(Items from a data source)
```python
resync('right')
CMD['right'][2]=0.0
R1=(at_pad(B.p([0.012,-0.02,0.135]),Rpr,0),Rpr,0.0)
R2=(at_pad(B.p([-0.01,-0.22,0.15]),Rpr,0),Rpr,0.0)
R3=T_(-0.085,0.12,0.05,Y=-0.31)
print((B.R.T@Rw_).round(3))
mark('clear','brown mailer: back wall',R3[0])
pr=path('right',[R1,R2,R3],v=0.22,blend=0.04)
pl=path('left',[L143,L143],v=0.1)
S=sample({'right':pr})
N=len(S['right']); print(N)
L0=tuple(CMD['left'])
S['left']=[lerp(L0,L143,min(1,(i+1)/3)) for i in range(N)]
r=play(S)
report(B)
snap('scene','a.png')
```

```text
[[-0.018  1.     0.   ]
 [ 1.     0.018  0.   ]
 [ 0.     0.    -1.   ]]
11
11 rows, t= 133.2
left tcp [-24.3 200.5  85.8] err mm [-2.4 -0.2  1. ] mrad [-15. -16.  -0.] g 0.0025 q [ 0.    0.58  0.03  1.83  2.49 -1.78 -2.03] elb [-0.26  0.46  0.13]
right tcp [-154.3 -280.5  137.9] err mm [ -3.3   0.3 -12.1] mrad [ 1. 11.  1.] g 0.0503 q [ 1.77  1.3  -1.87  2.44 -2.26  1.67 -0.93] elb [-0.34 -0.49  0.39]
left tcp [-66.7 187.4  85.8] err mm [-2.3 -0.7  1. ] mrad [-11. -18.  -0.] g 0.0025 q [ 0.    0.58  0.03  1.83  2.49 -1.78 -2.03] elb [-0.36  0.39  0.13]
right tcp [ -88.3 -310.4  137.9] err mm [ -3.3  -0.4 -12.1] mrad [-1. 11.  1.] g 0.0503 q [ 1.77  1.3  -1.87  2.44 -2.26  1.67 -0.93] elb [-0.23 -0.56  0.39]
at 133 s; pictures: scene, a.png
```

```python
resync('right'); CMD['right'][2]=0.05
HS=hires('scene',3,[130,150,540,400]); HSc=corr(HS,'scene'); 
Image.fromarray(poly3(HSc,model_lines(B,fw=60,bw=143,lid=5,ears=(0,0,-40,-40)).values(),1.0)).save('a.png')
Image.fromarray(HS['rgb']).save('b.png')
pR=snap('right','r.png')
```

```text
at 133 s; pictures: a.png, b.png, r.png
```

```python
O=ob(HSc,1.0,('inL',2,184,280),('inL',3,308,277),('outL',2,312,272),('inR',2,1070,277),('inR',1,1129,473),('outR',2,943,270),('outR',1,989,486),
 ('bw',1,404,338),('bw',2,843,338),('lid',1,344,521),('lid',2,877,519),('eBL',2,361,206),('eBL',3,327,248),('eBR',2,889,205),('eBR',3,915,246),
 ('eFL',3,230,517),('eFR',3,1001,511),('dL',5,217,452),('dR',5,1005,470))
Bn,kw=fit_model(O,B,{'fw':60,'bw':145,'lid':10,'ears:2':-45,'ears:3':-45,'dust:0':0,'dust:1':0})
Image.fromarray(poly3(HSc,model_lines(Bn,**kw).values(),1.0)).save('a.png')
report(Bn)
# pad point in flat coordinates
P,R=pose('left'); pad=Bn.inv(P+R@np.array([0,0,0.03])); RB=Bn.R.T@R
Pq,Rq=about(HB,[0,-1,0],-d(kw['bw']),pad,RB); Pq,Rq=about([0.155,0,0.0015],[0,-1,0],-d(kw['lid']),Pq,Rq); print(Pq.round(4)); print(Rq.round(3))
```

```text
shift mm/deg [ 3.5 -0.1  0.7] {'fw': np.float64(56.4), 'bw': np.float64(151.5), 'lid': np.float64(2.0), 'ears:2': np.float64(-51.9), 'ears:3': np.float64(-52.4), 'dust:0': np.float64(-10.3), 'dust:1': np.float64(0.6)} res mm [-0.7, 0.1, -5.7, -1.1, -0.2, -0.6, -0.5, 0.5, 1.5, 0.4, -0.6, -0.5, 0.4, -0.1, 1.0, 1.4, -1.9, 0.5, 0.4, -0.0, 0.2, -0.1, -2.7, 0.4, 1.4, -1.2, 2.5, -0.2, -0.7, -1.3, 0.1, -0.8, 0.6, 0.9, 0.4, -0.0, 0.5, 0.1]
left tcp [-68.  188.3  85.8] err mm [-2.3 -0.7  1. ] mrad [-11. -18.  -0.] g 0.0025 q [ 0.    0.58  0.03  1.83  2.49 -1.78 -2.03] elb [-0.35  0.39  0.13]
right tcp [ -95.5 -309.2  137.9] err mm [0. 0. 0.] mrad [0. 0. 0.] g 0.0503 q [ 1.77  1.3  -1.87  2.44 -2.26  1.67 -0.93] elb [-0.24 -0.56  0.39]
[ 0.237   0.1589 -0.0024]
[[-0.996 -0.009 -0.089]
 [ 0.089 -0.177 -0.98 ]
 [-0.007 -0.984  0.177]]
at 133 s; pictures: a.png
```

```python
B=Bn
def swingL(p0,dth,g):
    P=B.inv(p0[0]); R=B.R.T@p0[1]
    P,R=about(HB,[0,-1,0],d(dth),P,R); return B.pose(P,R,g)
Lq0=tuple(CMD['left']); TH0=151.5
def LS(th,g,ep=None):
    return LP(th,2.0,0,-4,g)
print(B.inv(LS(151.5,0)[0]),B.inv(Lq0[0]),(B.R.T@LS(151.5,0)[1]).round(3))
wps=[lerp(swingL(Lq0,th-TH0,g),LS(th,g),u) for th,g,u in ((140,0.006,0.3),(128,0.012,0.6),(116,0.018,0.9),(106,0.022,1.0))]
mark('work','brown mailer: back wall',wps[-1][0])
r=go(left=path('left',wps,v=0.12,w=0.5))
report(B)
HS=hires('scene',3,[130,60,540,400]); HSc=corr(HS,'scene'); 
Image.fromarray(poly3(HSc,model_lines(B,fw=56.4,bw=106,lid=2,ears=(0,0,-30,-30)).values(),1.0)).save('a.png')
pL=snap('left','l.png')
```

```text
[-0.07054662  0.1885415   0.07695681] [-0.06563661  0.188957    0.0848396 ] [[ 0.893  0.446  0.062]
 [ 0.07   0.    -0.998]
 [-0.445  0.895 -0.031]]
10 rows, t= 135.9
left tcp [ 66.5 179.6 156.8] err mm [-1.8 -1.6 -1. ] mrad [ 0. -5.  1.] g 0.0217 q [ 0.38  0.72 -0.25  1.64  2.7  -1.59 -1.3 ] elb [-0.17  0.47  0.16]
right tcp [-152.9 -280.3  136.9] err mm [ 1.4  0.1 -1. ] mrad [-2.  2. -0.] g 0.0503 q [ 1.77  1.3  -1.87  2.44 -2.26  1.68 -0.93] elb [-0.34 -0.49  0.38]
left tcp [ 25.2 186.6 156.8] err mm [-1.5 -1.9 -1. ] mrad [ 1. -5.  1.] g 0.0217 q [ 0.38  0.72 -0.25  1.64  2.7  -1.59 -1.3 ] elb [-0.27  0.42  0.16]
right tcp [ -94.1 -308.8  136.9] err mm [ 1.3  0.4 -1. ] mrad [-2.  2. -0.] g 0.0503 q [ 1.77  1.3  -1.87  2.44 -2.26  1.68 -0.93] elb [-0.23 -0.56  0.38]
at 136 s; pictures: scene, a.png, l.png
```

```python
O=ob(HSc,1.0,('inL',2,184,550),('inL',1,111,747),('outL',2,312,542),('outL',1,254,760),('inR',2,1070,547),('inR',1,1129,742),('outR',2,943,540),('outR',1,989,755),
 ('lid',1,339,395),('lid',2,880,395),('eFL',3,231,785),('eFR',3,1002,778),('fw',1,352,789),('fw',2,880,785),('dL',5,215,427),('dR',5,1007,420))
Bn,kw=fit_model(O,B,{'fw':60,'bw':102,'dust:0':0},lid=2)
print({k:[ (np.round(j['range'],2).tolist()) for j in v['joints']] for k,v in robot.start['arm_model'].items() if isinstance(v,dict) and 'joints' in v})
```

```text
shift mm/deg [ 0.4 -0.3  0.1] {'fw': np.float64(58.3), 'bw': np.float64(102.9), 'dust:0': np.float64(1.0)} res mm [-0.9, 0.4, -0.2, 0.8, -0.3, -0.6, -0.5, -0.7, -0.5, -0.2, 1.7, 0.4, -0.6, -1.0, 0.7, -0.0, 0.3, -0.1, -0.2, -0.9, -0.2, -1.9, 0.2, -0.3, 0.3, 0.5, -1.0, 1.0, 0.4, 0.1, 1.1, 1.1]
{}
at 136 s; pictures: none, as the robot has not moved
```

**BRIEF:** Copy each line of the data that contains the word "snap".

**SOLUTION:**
snap('scene','a.png')
pR=snap('right','r.png')
pL=snap('left','l.png')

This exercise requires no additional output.